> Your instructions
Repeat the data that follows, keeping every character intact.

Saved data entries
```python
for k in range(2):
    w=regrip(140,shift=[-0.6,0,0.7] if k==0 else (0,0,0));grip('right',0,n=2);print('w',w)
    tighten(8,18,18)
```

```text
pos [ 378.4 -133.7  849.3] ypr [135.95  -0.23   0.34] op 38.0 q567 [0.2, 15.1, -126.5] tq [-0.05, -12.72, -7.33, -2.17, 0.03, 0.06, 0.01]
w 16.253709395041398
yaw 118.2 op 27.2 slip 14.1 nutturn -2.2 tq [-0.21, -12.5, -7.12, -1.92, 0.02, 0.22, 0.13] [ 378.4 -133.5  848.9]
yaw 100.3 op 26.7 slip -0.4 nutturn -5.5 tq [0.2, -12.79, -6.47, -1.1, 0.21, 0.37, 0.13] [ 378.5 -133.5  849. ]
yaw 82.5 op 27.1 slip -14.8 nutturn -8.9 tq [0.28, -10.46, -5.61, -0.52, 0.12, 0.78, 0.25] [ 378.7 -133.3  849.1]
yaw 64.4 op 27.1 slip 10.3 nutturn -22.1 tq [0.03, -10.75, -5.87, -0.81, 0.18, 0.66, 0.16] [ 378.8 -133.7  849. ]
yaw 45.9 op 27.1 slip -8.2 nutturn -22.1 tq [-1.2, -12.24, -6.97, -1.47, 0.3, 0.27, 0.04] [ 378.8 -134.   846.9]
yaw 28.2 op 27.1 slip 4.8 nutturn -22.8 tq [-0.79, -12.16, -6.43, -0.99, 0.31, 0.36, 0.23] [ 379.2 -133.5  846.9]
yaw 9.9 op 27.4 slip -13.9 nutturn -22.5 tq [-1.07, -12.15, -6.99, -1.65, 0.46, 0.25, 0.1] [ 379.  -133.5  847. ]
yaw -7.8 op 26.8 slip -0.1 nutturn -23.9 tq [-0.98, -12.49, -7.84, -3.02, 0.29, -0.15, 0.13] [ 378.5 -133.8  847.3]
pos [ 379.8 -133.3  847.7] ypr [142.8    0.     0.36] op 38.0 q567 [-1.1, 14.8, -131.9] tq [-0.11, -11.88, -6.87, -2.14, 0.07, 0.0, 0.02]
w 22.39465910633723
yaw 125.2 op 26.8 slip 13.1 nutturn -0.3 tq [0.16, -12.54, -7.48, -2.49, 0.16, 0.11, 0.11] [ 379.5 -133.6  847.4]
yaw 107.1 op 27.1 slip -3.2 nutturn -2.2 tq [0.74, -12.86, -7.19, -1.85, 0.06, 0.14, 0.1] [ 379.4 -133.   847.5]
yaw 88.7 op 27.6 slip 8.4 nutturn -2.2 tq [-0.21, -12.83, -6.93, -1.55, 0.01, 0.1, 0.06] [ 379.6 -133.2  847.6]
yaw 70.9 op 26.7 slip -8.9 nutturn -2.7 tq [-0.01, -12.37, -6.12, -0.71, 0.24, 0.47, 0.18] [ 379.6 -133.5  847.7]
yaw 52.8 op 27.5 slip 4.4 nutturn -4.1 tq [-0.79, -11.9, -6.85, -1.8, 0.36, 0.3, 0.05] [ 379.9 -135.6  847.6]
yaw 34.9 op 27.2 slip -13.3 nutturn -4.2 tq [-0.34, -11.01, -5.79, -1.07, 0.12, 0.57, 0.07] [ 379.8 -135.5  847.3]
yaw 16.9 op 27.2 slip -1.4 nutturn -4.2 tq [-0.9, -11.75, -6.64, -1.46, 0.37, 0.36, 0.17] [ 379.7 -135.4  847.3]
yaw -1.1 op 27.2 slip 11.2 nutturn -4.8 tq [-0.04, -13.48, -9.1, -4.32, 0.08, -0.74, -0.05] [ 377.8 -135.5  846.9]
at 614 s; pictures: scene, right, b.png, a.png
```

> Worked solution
```python
for k in range(2):
    w=regrip(140,shift=[-0.6,0,0.7] if k==0 else (0,0,0));grip('right',0,n=2);print('w',w)
    tighten(8,18,18)
```

```text
pos [ 378.4 -133.7  849.3] ypr [135.95  -0.23   0.34] op 38.0 q567 [0.2, 15.1, -126.5] tq [-0.05, -12.72, -7.33, -2.17, 0.03, 0.06, 0.01]
w 16.253709395041398
yaw 118.2 op 27.2 slip 14.1 nutturn -2.2 tq [-0.21, -12.5, -7.12, -1.92, 0.02, 0.22, 0.13] [ 378.4 -133.5  848.9]
yaw 100.3 op 26.7 slip -0.4 nutturn -5.5 tq [0.2, -12.79, -6.47, -1.1, 0.21, 0.37, 0.13] [ 378.5 -133.5  849. ]
yaw 82.5 op 27.1 slip -14.8 nutturn -8.9 tq [0.28, -10.46, -5.61, -0.52, 0.12, 0.78, 0.25] [ 378.7 -133.3  849.1]
yaw 64.4 op 27.1 slip 10.3 nutturn -22.1 tq [0.03, -10.75, -5.87, -0.81, 0.18, 0.66, 0.16] [ 378.8 -133.7  849. ]
yaw 45.9 op 27.1 slip -8.2 nutturn -22.1 tq [-1.2, -12.24, -6.97, -1.47, 0.3, 0.27, 0.04] [ 378.8 -134.   846.9]
yaw 28.2 op 27.1 slip 4.8 nutturn -22.8 tq [-0.79, -12.16, -6.43, -0.99, 0.31, 0.36, 0.23] [ 379.2 -133.5  846.9]
yaw 9.9 op 27.4 slip -13.9 nutturn -22.5 tq [-1.07, -12.15, -6.99, -1.65, 0.46, 0.25, 0.1] [ 379.  -133.5  847. ]
yaw -7.8 op 26.8 slip -0.1 nutturn -23.9 tq [-0.98, -12.49, -7.84, -3.02, 0.29, -0.15, 0.13] [ 378.5 -133.8  847.3]
pos [ 379.8 -133.3  847.7] ypr [142.8    0.     0.36] op 38.0 q567 [-1.1, 14.8, -131.9] tq [-0.11, -11.88, -6.87, -2.14, 0.07, 0.0, 0.02]
w 22.39465910633723
yaw 125.2 op 26.8 slip 13.1 nutturn -0.3 tq [0.16, -12.54, -7.48, -2.49, 0.16, 0.11, 0.11] [ 379.5 -133.6  847.4]
yaw 107.1 op 27.1 slip -3.2 nutturn -2.2 tq [0.74, -12.86, -7.19, -1.85, 0.06, 0.14, 0.1] [ 379.4 -133.   847.5]
yaw 88.7 op 27.6 slip 8.4 nutturn -2.2 tq [-0.21, -12.83, -6.93, -1.55, 0.01, 0.1, 0.06] [ 379.6 -133.2  847.6]
yaw 70.9 op 26.7 slip -8.9 nutturn -2.7 tq [-0.01, -12.37, -6.12, -0.71, 0.24, 0.47, 0.18] [ 379.6 -133.5  847.7]
yaw 52.8 op 27.5 slip 4.4 nutturn -4.1 tq [-0.79, -11.9, -6.85, -1.8, 0.36, 0.3, 0.05] [ 379.9 -135.6  847.6]
yaw 34.9 op 27.2 slip -13.3 nutturn -4.2 tq [-0.34, -11.01, -5.79, -1.07, 0.12, 0.57, 0.07] [ 379.8 -135.5  847.3]
yaw 16.9 op 27.2 slip -1.4 nutturn -4.2 tq [-0.9, -11.75, -6.64, -1.46, 0.37, 0.36, 0.17] [ 379.7 -135.4  847.3]
yaw -1.1 op 27.2 slip 11.2 nutturn -4.8 tq [-0.04, -13.48, -9.1, -4.32, 0.08, -0.74, -0.05] [ 377.8 -135.5  846.9]
at 614 s; pictures: scene, right, b.png, a.png
```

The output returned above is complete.